As duas teses se fundem numa única dentro do contexto do
lúdico, quando a prática ainda era chamada pelos nomes de: agarrada, cabeçada,
lambuzada ou derrubada. Nomes registrados ainda hoje nos municípios de
Cachoeira do Arari e Santa Cruz do Arari, possíveis áreas onde a arte foi
iniciada, sendo remanescente em Salvaterra, Chaves e principalmente Soure, que
devido a grande incidência de propriedades pecuaristas, predominou a cultura da
criação de búfalos, animal que pode ter influenciado na criação da luta.
A posição dos chifres dos búfalos, ao travarem lutas por
território e pelo domínio de bandos e suas fêmeas, teria sido demoradamente
observado pelos caboclos e reproduzidos nas posições iniciais da atual luta
marajoara.
Faz-se necessário lembrar que os búfalos em seus terríveis
combates corporais usam as cabeças e o choque entre elas para atingir um ao
outro. Cada choque reúne todo o peso do animal somado a velocidade imprimida
para o encontro entre os oponentes.
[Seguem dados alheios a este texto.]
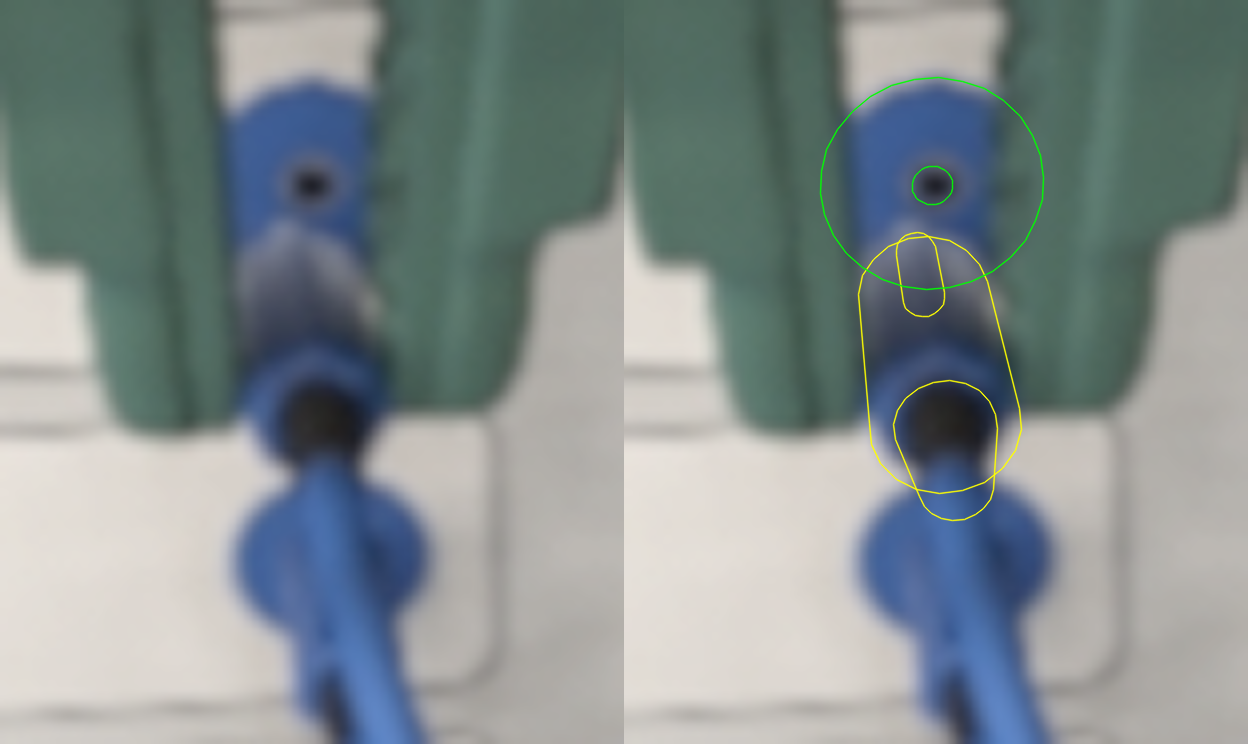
Quando o choque não se faz suficiente para
definir o vencedor, os chifres acabam por se entrelaçarem e trava-se então um
combate pelo desequilíbrio. Eles empurram-se e giram o pescoço acintosamente.
Muitas destas lutas duram horas e a decisão somente se faz quando um dos oponentes cansa e desiste. Outras vezes, o derrotado termina morto por afundamento craniano ou fratura da coluna na região do pescoço. Pode ocorrer também de um dos oponentes ou os dois, terminarem com ferimentos graves, provocados pelos chifres e não resistindo aos ferimentos, acabando, os dois, por virem a morrer depois.
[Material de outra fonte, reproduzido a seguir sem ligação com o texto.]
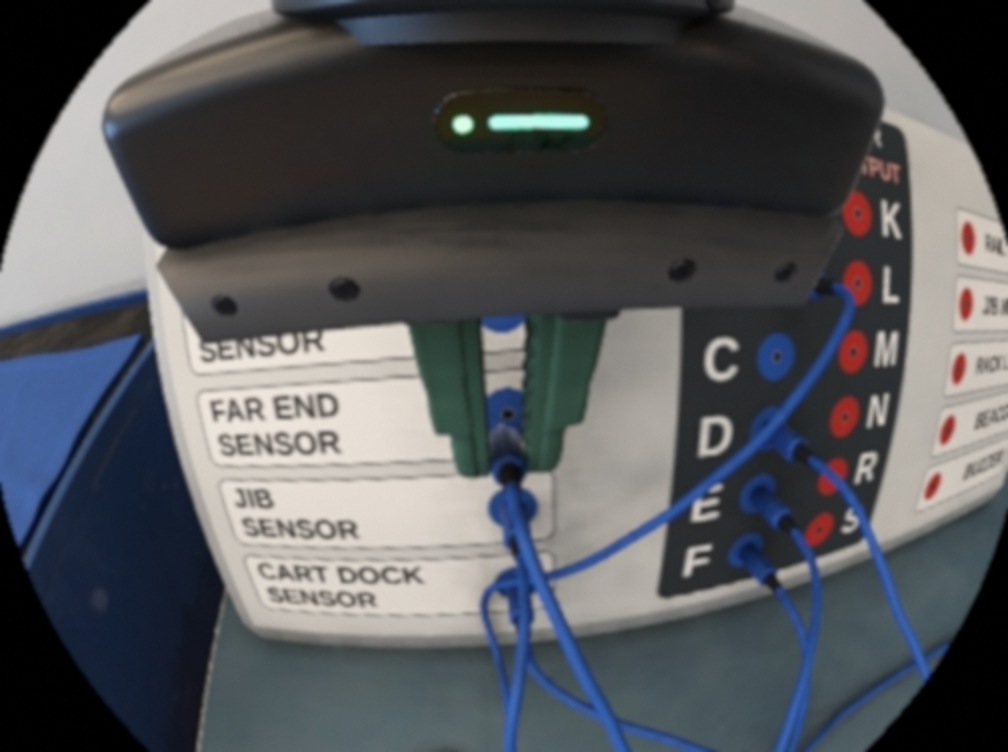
Se levarmos em consideração que a chegada dos búfalos no
Brasil deu-se através da ilha do Marajó, na ultima década do século XVIII, numa
ação do pecuarista Vicente Chermont de Miranda, então poderemos dizer que esta
luta pode ter seu surgimento referendado também por este episódio, em datas
próximas.
A beira de igarapés, poços, praias e lagos era o ambiente
mais comum para a prática desta arte marcial dentro do principio do lúdico.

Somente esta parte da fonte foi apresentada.